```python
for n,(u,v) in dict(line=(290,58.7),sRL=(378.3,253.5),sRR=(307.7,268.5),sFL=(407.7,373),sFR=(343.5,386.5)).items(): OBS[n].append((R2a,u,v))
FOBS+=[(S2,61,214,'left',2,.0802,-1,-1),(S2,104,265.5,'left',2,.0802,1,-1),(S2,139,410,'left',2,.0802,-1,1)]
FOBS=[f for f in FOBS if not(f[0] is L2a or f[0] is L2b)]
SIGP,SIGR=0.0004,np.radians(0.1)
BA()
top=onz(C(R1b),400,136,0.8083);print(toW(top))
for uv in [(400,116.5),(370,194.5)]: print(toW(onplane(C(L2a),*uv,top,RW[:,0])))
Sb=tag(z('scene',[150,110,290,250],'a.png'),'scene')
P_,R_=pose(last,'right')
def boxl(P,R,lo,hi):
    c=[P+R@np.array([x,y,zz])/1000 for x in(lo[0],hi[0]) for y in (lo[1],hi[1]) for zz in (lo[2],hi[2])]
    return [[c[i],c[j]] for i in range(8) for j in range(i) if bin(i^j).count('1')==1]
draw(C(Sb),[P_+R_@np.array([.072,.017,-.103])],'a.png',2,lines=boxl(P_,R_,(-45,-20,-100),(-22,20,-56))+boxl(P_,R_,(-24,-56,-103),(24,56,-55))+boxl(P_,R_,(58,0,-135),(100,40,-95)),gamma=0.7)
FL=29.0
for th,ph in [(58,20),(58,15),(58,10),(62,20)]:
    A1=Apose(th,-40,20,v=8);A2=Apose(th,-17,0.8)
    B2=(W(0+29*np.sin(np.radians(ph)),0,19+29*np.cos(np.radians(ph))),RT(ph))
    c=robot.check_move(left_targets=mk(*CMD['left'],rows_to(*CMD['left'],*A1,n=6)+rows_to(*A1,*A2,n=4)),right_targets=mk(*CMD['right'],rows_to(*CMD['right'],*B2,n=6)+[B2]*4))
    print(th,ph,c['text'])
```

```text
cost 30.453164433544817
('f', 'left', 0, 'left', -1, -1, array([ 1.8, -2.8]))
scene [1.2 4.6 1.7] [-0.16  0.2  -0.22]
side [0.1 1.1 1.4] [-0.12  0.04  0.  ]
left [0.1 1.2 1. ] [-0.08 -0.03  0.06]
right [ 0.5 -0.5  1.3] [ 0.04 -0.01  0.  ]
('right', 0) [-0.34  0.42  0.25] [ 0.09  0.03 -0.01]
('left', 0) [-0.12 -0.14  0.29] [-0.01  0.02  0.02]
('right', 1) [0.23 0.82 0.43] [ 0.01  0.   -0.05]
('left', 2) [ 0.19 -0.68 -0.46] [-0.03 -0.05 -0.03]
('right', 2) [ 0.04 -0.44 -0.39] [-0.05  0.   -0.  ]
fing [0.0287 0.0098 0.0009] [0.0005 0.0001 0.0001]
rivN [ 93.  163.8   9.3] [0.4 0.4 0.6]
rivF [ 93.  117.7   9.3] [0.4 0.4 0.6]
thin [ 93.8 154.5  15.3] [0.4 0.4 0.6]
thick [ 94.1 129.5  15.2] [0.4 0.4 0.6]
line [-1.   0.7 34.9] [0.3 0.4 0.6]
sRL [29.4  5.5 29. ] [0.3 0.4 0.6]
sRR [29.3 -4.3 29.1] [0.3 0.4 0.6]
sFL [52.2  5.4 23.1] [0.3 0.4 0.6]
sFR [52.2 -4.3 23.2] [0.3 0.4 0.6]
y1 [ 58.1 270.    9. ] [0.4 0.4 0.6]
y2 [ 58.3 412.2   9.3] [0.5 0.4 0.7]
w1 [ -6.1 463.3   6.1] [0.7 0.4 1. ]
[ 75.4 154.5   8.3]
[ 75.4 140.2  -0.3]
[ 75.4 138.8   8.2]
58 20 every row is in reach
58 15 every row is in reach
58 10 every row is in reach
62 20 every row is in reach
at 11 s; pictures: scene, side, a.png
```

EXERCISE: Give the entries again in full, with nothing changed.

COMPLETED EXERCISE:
```python
for n,(u,v) in dict(line=(290,58.7),sRL=(378.3,253.5),sRR=(307.7,268.5),sFL=(407.7,373),sFR=(343.5,386.5)).items(): OBS[n].append((R2a,u,v))
FOBS+=[(S2,61,214,'left',2,.0802,-1,-1),(S2,104,265.5,'left',2,.0802,1,-1),(S2,139,410,'left',2,.0802,-1,1)]
FOBS=[f for f in FOBS if not(f[0] is L2a or f[0] is L2b)]
SIGP,SIGR=0.0004,np.radians(0.1)
BA()
top=onz(C(R1b),400,136,0.8083);print(toW(top))
for uv in [(400,116.5),(370,194.5)]: print(toW(onplane(C(L2a),*uv,top,RW[:,0])))
Sb=tag(z('scene',[150,110,290,250],'a.png'),'scene')
P_,R_=pose(last,'right')
def boxl(P,R,lo,hi):
    c=[P+R@np.array([x,y,zz])/1000 for x in(lo[0],hi[0]) for y in (lo[1],hi[1]) for zz in (lo[2],hi[2])]
    return [[c[i],c[j]] for i in range(8) for j in range(i) if bin(i^j).count('1')==1]
draw(C(Sb),[P_+R_@np.array([.072,.017,-.103])],'a.png',2,lines=boxl(P_,R_,(-45,-20,-100),(-22,20,-56))+boxl(P_,R_,(-24,-56,-103),(24,56,-55))+boxl(P_,R_,(58,0,-135),(100,40,-95)),gamma=0.7)
FL=29.0
for th,ph in [(58,20),(58,15),(58,10),(62,20)]:
    A1=Apose(th,-40,20,v=8);A2=Apose(th,-17,0.8)
    B2=(W(0+29*np.sin(np.radians(ph)),0,19+29*np.cos(np.radians(ph))),RT(ph))
    c=robot.check_move(left_targets=mk(*CMD['left'],rows_to(*CMD['left'],*A1,n=6)+rows_to(*A1,*A2,n=4)),right_targets=mk(*CMD['right'],rows_to(*CMD['right'],*B2,n=6)+[B2]*4))
    print(th,ph,c['text'])
```

```text
cost 30.453164433544817
('f', 'left', 0, 'left', -1, -1, array([ 1.8, -2.8]))
scene [1.2 4.6 1.7] [-0.16  0.2  -0.22]
side [0.1 1.1 1.4] [-0.12  0.04  0.  ]
left [0.1 1.2 1. ] [-0.08 -0.03  0.06]
right [ 0.5 -0.5  1.3] [ 0.04 -0.01  0.  ]
('right', 0) [-0.34  0.42  0.25] [ 0.09  0.03 -0.01]
('left', 0) [-0.12 -0.14  0.29] [-0.01  0.02  0.02]
('right', 1) [0.23 0.82 0.43] [ 0.01  0.   -0.05]
('left', 2) [ 0.19 -0.68 -0.46] [-0.03 -0.05 -0.03]
('right', 2) [ 0.04 -0.44 -0.39] [-0.05  0.   -0.  ]
fing [0.0287 0.0098 0.0009] [0.0005 0.0001 0.0001]
rivN [ 93.  163.8   9.3] [0.4 0.4 0.6]
rivF [ 93.  117.7   9.3] [0.4 0.4 0.6]
thin [ 93.8 154.5  15.3] [0.4 0.4 0.6]
thick [ 94.1 129.5  15.2] [0.4 0.4 0.6]
line [-1.   0.7 34.9] [0.3 0.4 0.6]
sRL [29.4  5.5 29. ] [0.3 0.4 0.6]
sRR [29.3 -4.3 29.1] [0.3 0.4 0.6]
sFL [52.2  5.4 23.1] [0.3 0.4 0.6]
sFR [52.2 -4.3 23.2] [0.3 0.4 0.6]
y1 [ 58.1 270.    9. ] [0.4 0.4 0.6]
y2 [ 58.3 412.2   9.3] [0.5 0.4 0.7]
w1 [ -6.1 463.3   6.1] [0.7 0.4 1. ]
[ 75.4 154.5   8.3]
[ 75.4 140.2  -0.3]
[ 75.4 138.8   8.2]
58 20 every row is in reach
58 15 every row is in reach
58 10 every row is in reach
62 20 every row is in reach
at 11 s; pictures: scene, side, a.png
```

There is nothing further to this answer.